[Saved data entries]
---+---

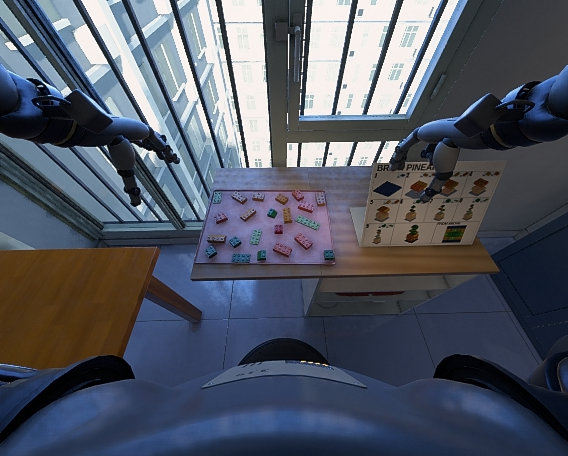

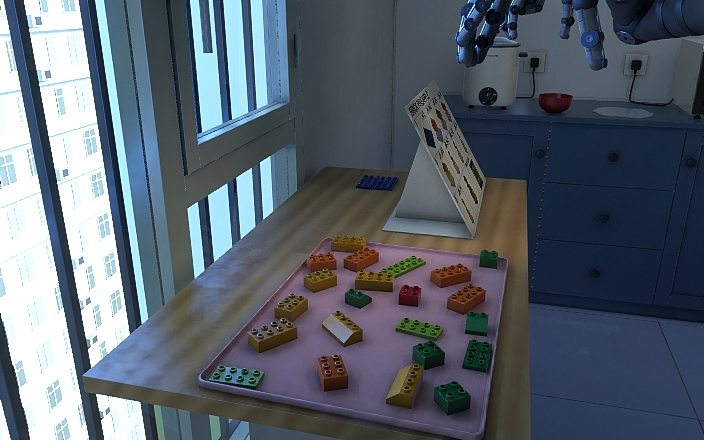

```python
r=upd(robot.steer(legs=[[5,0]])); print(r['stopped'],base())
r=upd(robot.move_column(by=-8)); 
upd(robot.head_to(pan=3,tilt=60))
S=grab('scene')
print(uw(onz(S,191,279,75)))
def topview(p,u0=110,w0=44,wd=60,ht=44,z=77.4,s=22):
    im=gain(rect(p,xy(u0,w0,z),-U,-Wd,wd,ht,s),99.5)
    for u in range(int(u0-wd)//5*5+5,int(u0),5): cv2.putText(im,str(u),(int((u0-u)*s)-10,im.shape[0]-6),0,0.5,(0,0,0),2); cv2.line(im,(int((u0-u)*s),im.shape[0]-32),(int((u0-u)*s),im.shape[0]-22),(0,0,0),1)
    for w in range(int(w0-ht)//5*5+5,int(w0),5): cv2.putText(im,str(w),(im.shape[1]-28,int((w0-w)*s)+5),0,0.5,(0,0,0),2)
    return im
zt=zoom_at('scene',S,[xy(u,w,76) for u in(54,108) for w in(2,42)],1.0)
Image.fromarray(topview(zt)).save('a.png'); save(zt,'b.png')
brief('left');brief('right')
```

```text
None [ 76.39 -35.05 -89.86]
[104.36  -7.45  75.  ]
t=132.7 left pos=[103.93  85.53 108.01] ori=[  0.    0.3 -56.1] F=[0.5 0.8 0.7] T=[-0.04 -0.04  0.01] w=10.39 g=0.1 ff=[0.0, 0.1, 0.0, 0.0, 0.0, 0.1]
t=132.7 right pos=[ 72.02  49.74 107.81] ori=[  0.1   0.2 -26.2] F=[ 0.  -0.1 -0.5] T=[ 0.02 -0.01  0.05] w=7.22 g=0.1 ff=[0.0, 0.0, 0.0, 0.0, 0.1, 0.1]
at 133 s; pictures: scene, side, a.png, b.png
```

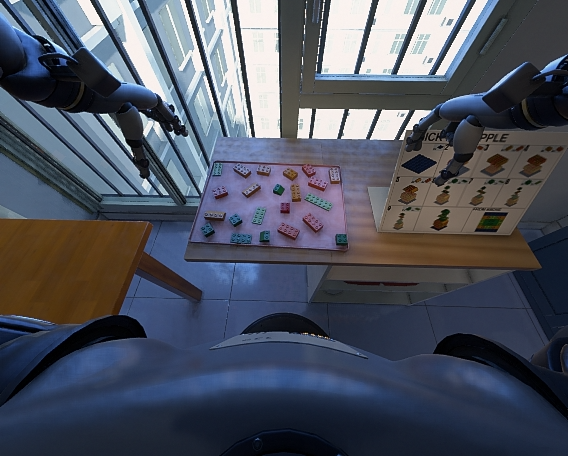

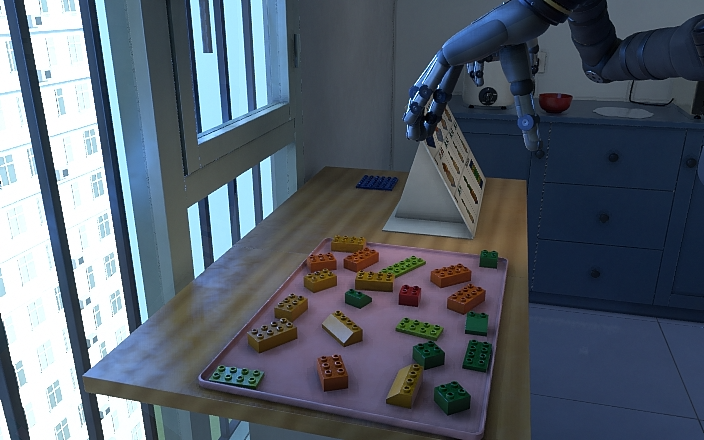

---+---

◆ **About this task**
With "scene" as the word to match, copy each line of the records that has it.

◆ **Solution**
S=grab('scene')
zt=zoom_at('scene',S,[xy(u,w,76) for u in(54,108) for w in(2,42)],1.0)
at 133 s; pictures: scene, side, a.png, b.png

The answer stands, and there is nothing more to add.